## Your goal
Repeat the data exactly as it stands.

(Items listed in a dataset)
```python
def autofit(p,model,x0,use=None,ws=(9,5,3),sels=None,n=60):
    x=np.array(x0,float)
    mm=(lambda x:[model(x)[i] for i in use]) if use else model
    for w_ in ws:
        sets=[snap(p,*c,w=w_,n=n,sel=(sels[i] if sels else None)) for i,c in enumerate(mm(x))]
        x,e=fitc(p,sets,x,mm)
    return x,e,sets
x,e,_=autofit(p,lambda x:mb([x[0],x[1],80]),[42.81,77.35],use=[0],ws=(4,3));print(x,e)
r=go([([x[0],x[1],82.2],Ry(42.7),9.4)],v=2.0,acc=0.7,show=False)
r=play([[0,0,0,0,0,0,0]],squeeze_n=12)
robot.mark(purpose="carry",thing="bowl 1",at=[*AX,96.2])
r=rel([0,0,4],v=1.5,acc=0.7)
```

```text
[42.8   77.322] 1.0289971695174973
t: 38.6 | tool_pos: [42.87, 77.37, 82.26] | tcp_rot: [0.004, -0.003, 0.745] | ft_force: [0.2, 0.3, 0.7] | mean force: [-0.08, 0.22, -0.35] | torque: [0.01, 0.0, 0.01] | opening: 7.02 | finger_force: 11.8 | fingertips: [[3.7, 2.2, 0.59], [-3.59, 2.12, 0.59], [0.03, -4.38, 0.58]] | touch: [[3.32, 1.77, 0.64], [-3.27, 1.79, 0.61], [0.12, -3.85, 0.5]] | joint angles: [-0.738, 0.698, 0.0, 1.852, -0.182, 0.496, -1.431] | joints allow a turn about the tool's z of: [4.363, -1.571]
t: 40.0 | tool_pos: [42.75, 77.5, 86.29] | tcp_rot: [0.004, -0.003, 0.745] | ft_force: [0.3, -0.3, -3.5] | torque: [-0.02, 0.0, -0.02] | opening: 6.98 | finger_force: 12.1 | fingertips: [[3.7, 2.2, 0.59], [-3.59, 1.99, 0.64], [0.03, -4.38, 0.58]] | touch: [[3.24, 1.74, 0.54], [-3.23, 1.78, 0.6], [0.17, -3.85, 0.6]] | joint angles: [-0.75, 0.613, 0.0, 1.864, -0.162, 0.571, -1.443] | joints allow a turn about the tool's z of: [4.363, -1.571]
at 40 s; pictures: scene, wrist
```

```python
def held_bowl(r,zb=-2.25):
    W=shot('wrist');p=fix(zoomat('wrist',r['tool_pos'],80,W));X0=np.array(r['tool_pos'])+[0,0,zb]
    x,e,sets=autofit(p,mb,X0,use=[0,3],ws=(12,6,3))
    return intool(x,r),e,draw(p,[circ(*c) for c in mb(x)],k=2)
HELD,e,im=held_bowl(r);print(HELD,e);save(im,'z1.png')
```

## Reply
```python
def autofit(p,model,x0,use=None,ws=(9,5,3),sels=None,n=60):
    x=np.array(x0,float)
    mm=(lambda x:[model(x)[i] for i in use]) if use else model
    for w_ in ws:
        sets=[snap(p,*c,w=w_,n=n,sel=(sels[i] if sels else None)) for i,c in enumerate(mm(x))]
        x,e=fitc(p,sets,x,mm)
    return x,e,sets
x,e,_=autofit(p,lambda x:mb([x[0],x[1],80]),[42.81,77.35],use=[0],ws=(4,3));print(x,e)
r=go([([x[0],x[1],82.2],Ry(42.7),9.4)],v=2.0,acc=0.7,show=False)
r=play([[0,0,0,0,0,0,0]],squeeze_n=12)
robot.mark(purpose="carry",thing="bowl 1",at=[*AX,96.2])
r=rel([0,0,4],v=1.5,acc=0.7)
```

```text
[42.8   77.322] 1.0289971695174973
t: 38.6 | tool_pos: [42.87, 77.37, 82.26] | tcp_rot: [0.004, -0.003, 0.745] | ft_force: [0.2, 0.3, 0.7] | mean force: [-0.08, 0.22, -0.35] | torque: [0.01, 0.0, 0.01] | opening: 7.02 | finger_force: 11.8 | fingertips: [[3.7, 2.2, 0.59], [-3.59, 2.12, 0.59], [0.03, -4.38, 0.58]] | touch: [[3.32, 1.77, 0.64], [-3.27, 1.79, 0.61], [0.12, -3.85, 0.5]] | joint angles: [-0.738, 0.698, 0.0, 1.852, -0.182, 0.496, -1.431] | joints allow a turn about the tool's z of: [4.363, -1.571]
t: 40.0 | tool_pos: [42.75, 77.5, 86.29] | tcp_rot: [0.004, -0.003, 0.745] | ft_force: [0.3, -0.3, -3.5] | torque: [-0.02, 0.0, -0.02] | opening: 6.98 | finger_force: 12.1 | fingertips: [[3.7, 2.2, 0.59], [-3.59, 1.99, 0.64], [0.03, -4.38, 0.58]] | touch: [[3.24, 1.74, 0.54], [-3.23, 1.78, 0.6], [0.17, -3.85, 0.6]] | joint angles: [-0.75, 0.613, 0.0, 1.864, -0.162, 0.571, -1.443] | joints allow a turn about the tool's z of: [4.363, -1.571]
at 40 s; pictures: scene, wrist
```

```python
def held_bowl(r,zb=-2.25):
    W=shot('wrist');p=fix(zoomat('wrist',r['tool_pos'],80,W));X0=np.array(r['tool_pos'])+[0,0,zb]
    x,e,sets=autofit(p,mb,X0,use=[0,3],ws=(12,6,3))
    return intool(x,r),e,draw(p,[circ(*c) for c in mb(x)],k=2)
HELD,e,im=held_bowl(r);print(HELD,e);save(im,'z1.png')
```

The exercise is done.